Norway Returns to Tougher Measures to Slow Omicron Wave

Norway’s government unveiled a return to tough containment measures as it grapples with record hospitalizations from a coronavirus outbreak that’s set to intensify. 

A recent wave of infections of the delta variant is filling up hospitals, and an out-of-control spread of the omicron strain threatens to overwhelm the health system, prompting the government to unveil a swathe of containment measures.

Norway will stop the sale of alcohol in restaurants and bars, bring back limits on schools and require people to work from home, the government said late on Monday. It will mandate face masks at indoor events, close amusement parks and expand quarantine rules to all suspected virus variants. Adults are advised to cancel sport and leisure activities, and limit social interaction to ease pressure on the health system.

“It is a heavy burden that we are announcing now, for many people and many companies,” Prime Minister Jonas Gahr Store told reporters in Oslo. “For many, this will be experienced as a lock down -- if not of society, then of their lives and livelihoods.”

On Tuesday, the government said it would extend support mechanisms available to businesses to February and reintroduce guarantees for corporate loans.

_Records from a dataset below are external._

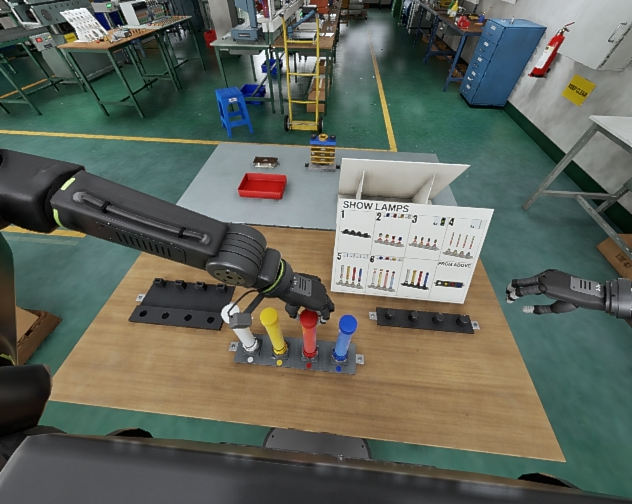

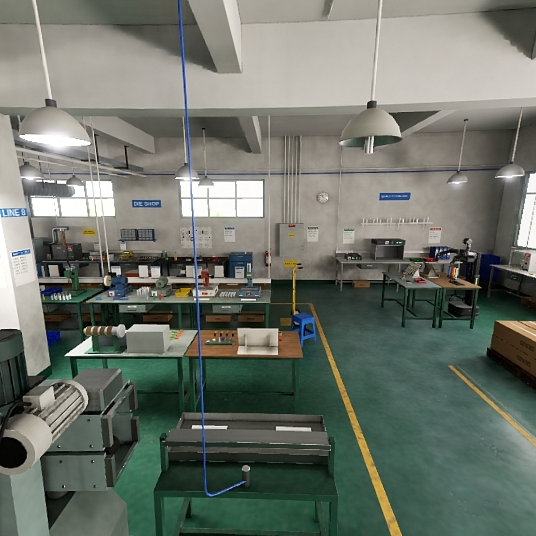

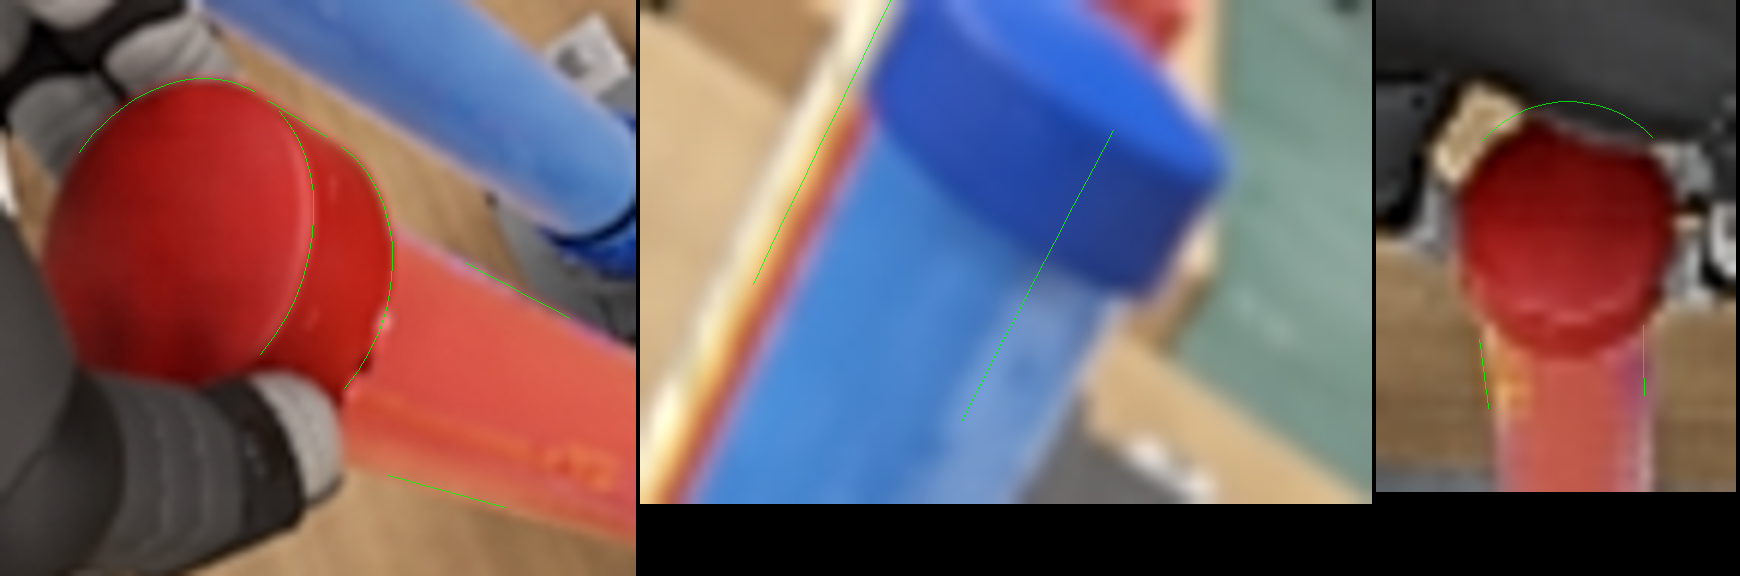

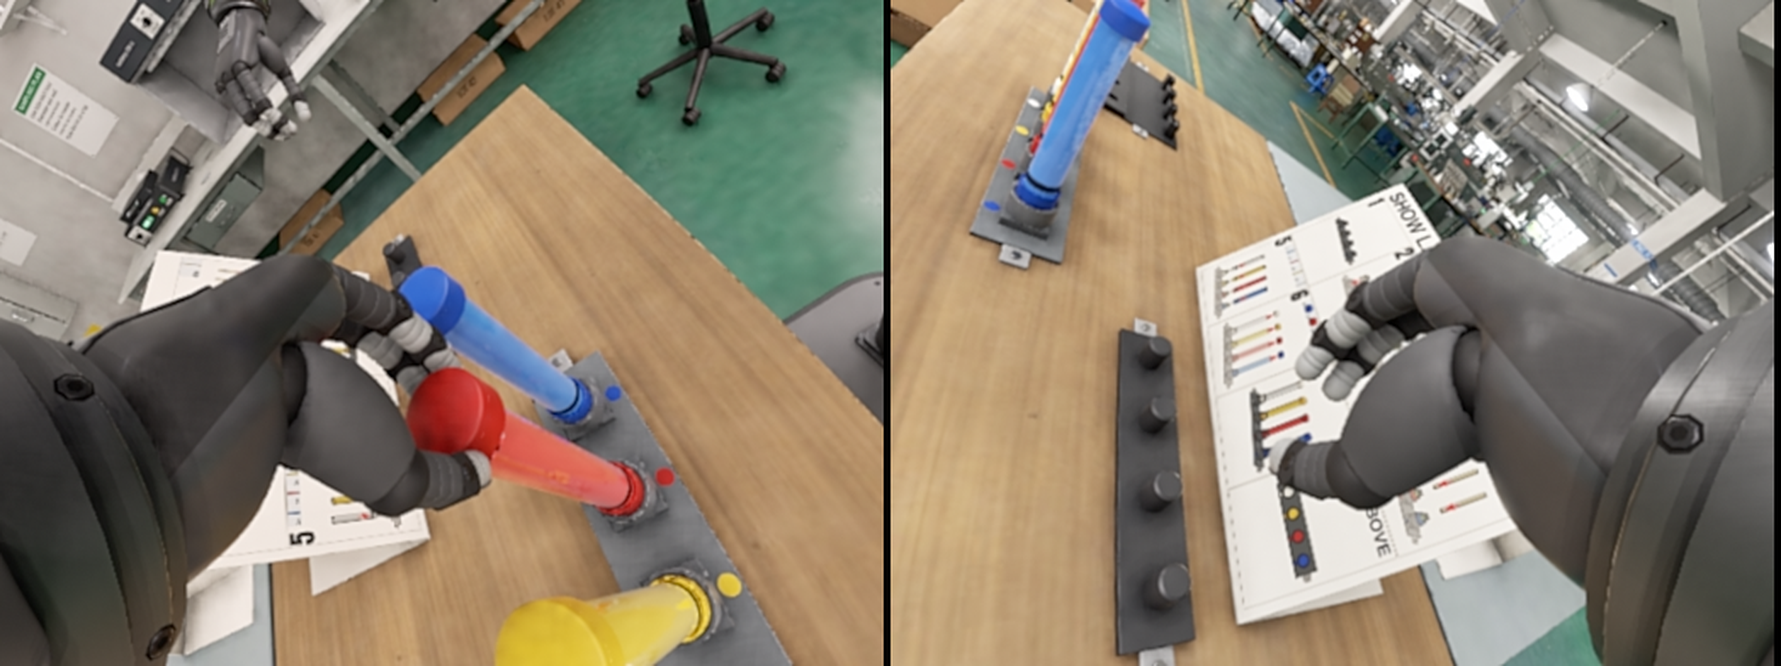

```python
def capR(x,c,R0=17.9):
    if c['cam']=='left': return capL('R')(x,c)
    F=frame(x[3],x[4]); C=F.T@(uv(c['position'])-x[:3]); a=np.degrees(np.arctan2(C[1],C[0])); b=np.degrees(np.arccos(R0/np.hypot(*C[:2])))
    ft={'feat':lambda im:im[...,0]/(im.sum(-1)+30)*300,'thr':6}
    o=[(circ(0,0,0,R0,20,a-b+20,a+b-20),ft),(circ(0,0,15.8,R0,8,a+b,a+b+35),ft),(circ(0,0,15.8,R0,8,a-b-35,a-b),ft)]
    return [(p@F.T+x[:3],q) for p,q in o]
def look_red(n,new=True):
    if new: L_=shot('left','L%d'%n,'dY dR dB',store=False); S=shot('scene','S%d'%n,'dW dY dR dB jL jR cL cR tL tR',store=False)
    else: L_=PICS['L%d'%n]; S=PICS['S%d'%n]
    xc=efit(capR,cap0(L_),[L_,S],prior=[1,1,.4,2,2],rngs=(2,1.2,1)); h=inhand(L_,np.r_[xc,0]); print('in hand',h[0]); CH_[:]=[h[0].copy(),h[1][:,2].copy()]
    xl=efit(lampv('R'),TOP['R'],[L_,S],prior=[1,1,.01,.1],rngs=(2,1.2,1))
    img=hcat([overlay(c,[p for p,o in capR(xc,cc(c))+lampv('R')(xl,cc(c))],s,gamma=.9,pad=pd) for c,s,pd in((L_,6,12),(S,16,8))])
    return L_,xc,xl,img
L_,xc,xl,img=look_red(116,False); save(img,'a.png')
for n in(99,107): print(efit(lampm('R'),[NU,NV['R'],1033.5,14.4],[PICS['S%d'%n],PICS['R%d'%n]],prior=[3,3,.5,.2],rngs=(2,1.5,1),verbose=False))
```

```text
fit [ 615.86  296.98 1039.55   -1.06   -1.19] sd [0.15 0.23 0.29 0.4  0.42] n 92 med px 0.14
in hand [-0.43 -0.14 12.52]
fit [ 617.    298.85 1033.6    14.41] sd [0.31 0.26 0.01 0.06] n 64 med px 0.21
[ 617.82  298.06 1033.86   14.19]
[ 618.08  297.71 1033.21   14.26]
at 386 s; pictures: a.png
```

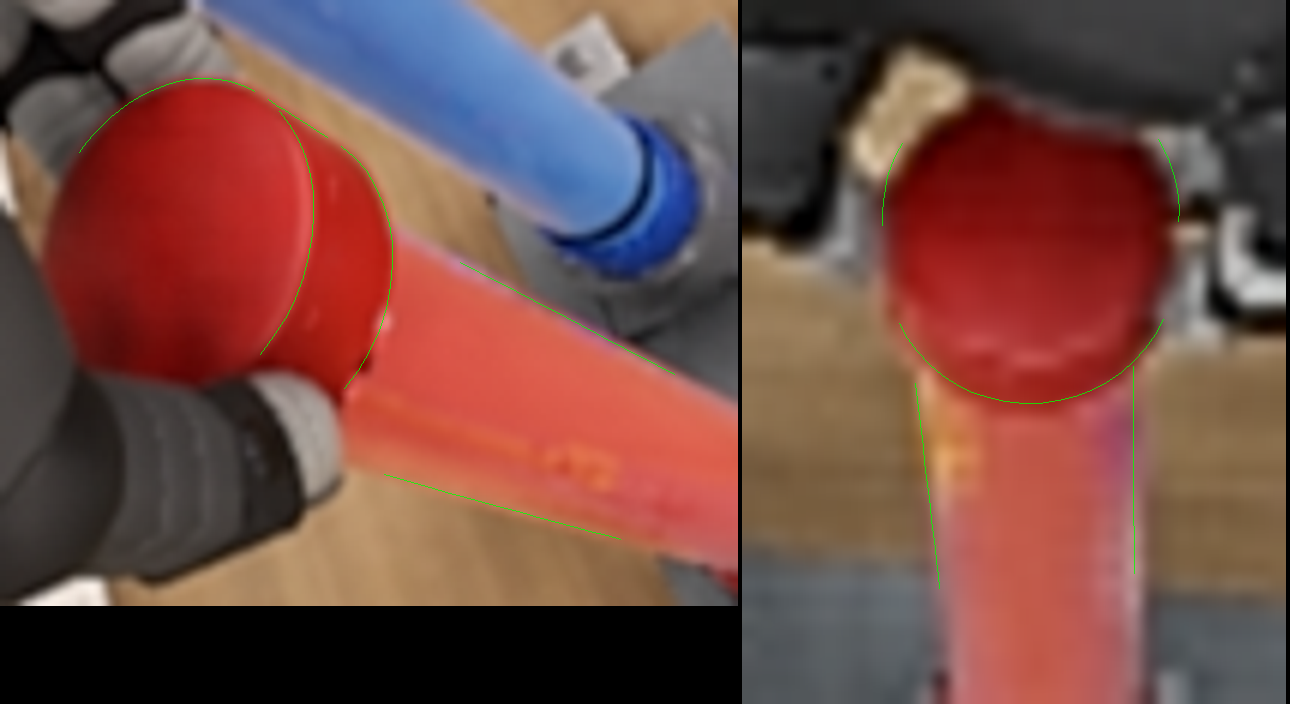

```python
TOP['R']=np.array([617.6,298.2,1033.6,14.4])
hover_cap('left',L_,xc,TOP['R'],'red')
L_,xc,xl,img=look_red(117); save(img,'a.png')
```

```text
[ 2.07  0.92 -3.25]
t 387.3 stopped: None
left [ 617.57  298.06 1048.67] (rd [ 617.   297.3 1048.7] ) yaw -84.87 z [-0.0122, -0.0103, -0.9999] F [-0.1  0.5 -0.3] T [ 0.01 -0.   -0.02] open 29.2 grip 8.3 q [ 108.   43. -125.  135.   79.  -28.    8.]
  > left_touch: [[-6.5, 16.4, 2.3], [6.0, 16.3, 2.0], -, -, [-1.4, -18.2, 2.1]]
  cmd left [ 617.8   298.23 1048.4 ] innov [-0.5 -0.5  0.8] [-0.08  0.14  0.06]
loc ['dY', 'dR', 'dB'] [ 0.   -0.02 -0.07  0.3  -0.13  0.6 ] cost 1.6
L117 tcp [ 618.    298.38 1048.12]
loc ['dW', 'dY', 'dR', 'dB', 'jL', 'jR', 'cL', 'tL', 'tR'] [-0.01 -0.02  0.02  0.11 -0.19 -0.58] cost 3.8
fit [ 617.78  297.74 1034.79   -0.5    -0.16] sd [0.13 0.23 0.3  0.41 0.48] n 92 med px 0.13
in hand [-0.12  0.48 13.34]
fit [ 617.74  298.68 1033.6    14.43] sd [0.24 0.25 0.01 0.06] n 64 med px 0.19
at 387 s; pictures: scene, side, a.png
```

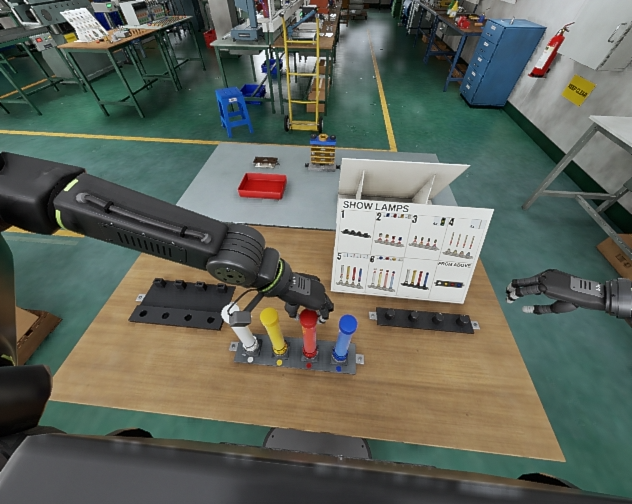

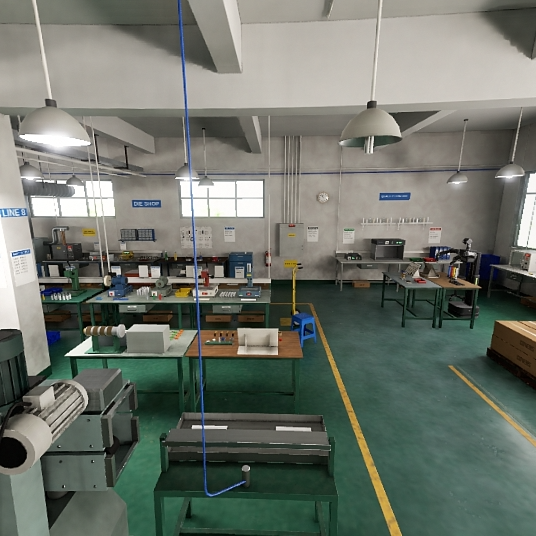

The Nordic country has been among the most successful in weathering the pandemic during the past year, but has recently been hit by a surge in delta cases, and omicron infections look to be spiraling out of control.

Even if the omicron variant were to cause less serious illness, the sheer scale of the spread would lead to significantly more admissions than today, with as many as 90,000 to 300,000 cases a day in one scenario, the Norwegian Institute of Public Health said. Norway currently reports a few thousand cases a day.

Norway Authority Urges Tightening to Deal With Omicron Dominance

The government also aims to administer a third vaccination dose to all those over 45 by mid-January with the help of the military and pharmacists.

©2021 Bloomberg L.P.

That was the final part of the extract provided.